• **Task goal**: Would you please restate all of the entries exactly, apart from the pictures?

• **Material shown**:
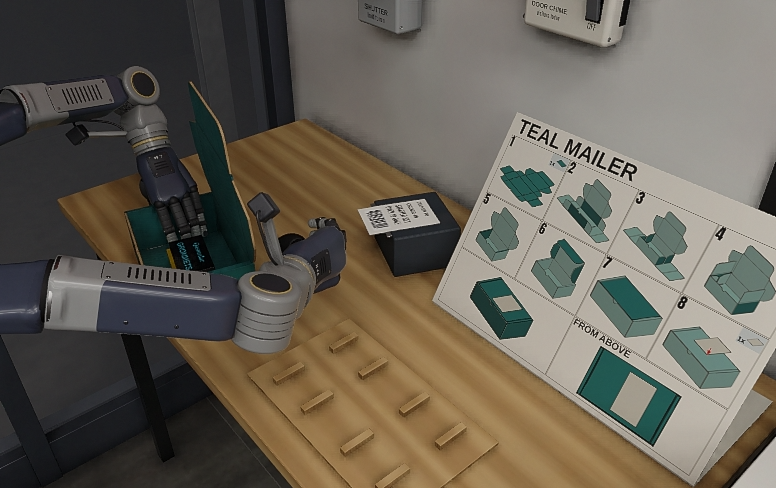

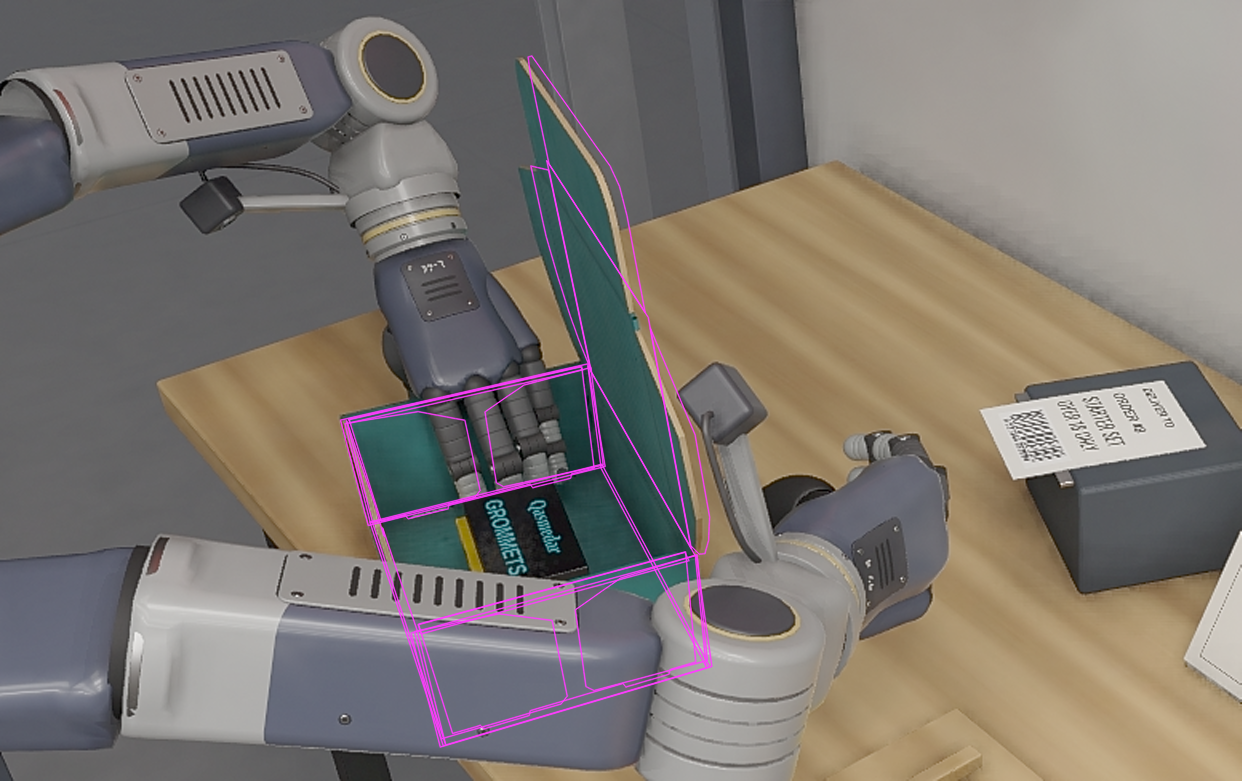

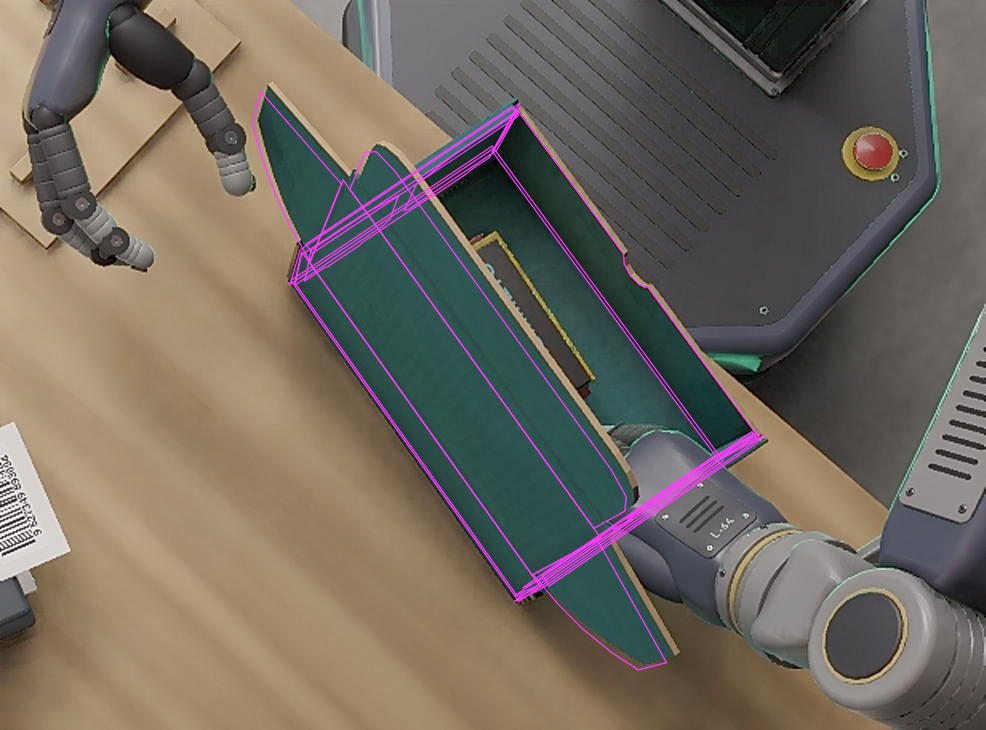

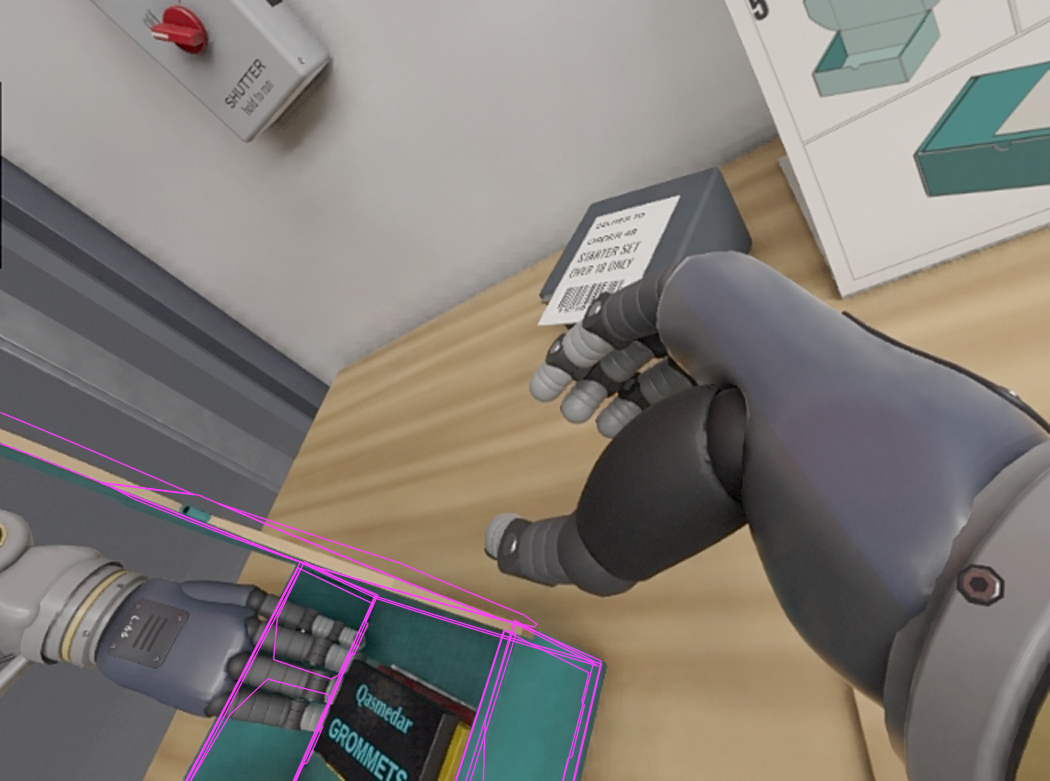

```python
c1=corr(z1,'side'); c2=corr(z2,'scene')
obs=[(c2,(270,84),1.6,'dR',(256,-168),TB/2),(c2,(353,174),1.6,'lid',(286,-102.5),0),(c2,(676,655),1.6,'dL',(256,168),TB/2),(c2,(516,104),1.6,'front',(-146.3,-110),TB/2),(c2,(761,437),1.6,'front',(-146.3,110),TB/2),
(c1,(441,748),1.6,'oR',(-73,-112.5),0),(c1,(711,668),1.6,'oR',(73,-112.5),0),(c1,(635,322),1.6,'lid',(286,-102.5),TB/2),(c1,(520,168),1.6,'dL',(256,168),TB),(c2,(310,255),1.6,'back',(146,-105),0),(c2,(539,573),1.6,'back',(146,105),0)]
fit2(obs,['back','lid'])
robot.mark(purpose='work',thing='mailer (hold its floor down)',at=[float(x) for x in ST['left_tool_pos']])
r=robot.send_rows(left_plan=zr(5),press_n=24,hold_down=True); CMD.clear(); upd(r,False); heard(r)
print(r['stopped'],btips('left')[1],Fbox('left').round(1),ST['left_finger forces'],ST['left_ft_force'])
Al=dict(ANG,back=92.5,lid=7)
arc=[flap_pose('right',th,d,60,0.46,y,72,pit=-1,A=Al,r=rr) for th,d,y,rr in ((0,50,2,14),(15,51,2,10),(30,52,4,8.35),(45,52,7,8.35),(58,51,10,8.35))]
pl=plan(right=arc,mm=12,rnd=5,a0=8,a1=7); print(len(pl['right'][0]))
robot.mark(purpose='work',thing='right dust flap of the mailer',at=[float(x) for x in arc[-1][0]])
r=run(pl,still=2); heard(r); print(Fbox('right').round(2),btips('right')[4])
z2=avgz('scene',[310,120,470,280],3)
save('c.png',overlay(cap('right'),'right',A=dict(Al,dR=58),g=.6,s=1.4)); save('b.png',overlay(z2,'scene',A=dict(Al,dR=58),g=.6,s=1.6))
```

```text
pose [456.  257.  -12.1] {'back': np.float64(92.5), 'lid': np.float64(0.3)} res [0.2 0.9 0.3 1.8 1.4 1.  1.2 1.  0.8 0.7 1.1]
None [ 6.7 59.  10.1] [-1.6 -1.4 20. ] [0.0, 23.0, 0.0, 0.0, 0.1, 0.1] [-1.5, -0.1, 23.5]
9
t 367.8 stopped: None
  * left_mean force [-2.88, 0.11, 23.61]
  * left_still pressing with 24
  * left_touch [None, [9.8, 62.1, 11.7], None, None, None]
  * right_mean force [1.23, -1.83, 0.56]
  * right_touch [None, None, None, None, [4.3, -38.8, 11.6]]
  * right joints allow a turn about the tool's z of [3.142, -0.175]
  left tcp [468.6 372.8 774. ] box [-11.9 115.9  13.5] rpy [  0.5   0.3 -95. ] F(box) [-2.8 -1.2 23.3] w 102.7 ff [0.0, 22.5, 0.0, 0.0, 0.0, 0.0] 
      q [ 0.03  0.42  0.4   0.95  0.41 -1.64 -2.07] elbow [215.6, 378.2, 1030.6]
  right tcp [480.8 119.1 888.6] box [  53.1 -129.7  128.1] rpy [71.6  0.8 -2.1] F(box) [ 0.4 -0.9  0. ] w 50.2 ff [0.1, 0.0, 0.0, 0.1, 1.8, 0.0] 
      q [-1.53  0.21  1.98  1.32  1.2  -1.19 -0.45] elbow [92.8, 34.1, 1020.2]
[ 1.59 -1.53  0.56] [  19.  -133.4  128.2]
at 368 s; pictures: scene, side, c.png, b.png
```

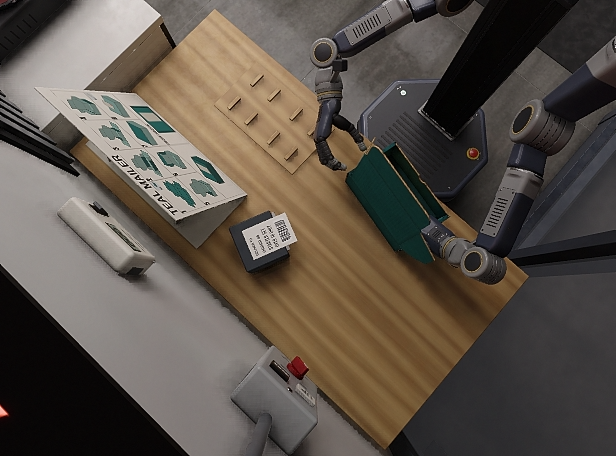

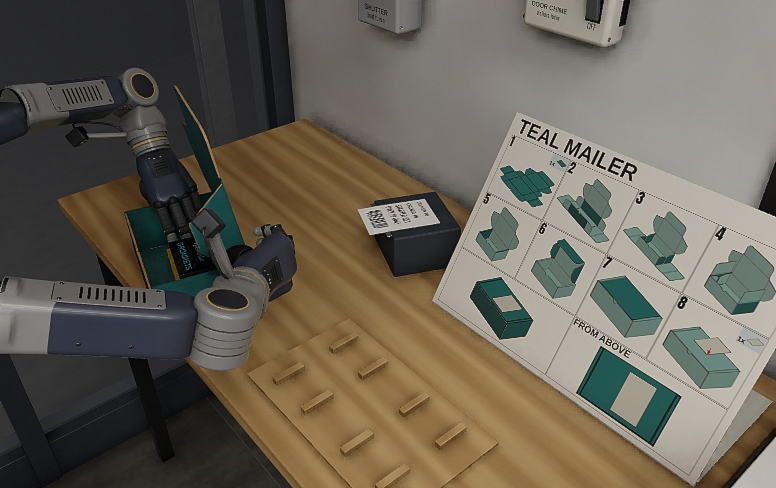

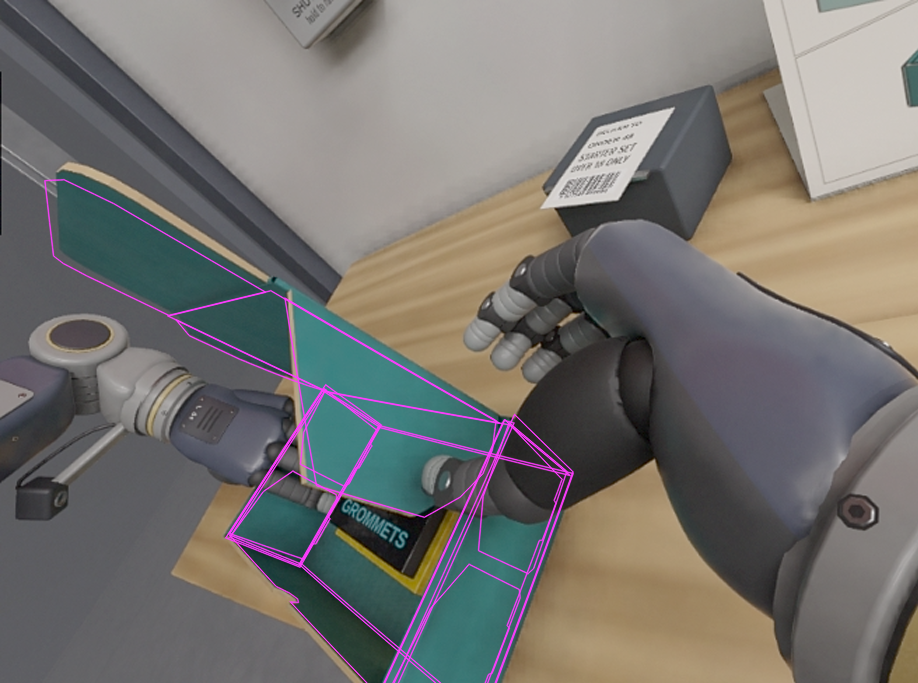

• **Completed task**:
```python
c1=corr(z1,'side'); c2=corr(z2,'scene')
obs=[(c2,(270,84),1.6,'dR',(256,-168),TB/2),(c2,(353,174),1.6,'lid',(286,-102.5),0),(c2,(676,655),1.6,'dL',(256,168),TB/2),(c2,(516,104),1.6,'front',(-146.3,-110),TB/2),(c2,(761,437),1.6,'front',(-146.3,110),TB/2),
(c1,(441,748),1.6,'oR',(-73,-112.5),0),(c1,(711,668),1.6,'oR',(73,-112.5),0),(c1,(635,322),1.6,'lid',(286,-102.5),TB/2),(c1,(520,168),1.6,'dL',(256,168),TB),(c2,(310,255),1.6,'back',(146,-105),0),(c2,(539,573),1.6,'back',(146,105),0)]
fit2(obs,['back','lid'])
robot.mark(purpose='work',thing='mailer (hold its floor down)',at=[float(x) for x in ST['left_tool_pos']])
r=robot.send_rows(left_plan=zr(5),press_n=24,hold_down=True); CMD.clear(); upd(r,False); heard(r)
print(r['stopped'],btips('left')[1],Fbox('left').round(1),ST['left_finger forces'],ST['left_ft_force'])
Al=dict(ANG,back=92.5,lid=7)
arc=[flap_pose('right',th,d,60,0.46,y,72,pit=-1,A=Al,r=rr) for th,d,y,rr in ((0,50,2,14),(15,51,2,10),(30,52,4,8.35),(45,52,7,8.35),(58,51,10,8.35))]
pl=plan(right=arc,mm=12,rnd=5,a0=8,a1=7); print(len(pl['right'][0]))
robot.mark(purpose='work',thing='right dust flap of the mailer',at=[float(x) for x in arc[-1][0]])
r=run(pl,still=2); heard(r); print(Fbox('right').round(2),btips('right')[4])
z2=avgz('scene',[310,120,470,280],3)
save('c.png',overlay(cap('right'),'right',A=dict(Al,dR=58),g=.6,s=1.4)); save('b.png',overlay(z2,'scene',A=dict(Al,dR=58),g=.6,s=1.6))
```

```text
pose [456.  257.  -12.1] {'back': np.float64(92.5), 'lid': np.float64(0.3)} res [0.2 0.9 0.3 1.8 1.4 1.  1.2 1.  0.8 0.7 1.1]
None [ 6.7 59.  10.1] [-1.6 -1.4 20. ] [0.0, 23.0, 0.0, 0.0, 0.1, 0.1] [-1.5, -0.1, 23.5]
9
t 367.8 stopped: None
  * left_mean force [-2.88, 0.11, 23.61]
  * left_still pressing with 24
  * left_touch [None, [9.8, 62.1, 11.7], None, None, None]
  * right_mean force [1.23, -1.83, 0.56]
  * right_touch [None, None, None, None, [4.3, -38.8, 11.6]]
  * right joints allow a turn about the tool's z of [3.142, -0.175]
  left tcp [468.6 372.8 774. ] box [-11.9 115.9  13.5] rpy [  0.5   0.3 -95. ] F(box) [-2.8 -1.2 23.3] w 102.7 ff [0.0, 22.5, 0.0, 0.0, 0.0, 0.0] 
      q [ 0.03  0.42  0.4   0.95  0.41 -1.64 -2.07] elbow [215.6, 378.2, 1030.6]
  right tcp [480.8 119.1 888.6] box [  53.1 -129.7  128.1] rpy [71.6  0.8 -2.1] F(box) [ 0.4 -0.9  0. ] w 50.2 ff [0.1, 0.0, 0.0, 0.1, 1.8, 0.0] 
      q [-1.53  0.21  1.98  1.32  1.2  -1.19 -0.45] elbow [92.8, 34.1, 1020.2]
[ 1.59 -1.53  0.56] [  19.  -133.4  128.2]
at 368 s; pictures: scene, side, c.png, b.png
```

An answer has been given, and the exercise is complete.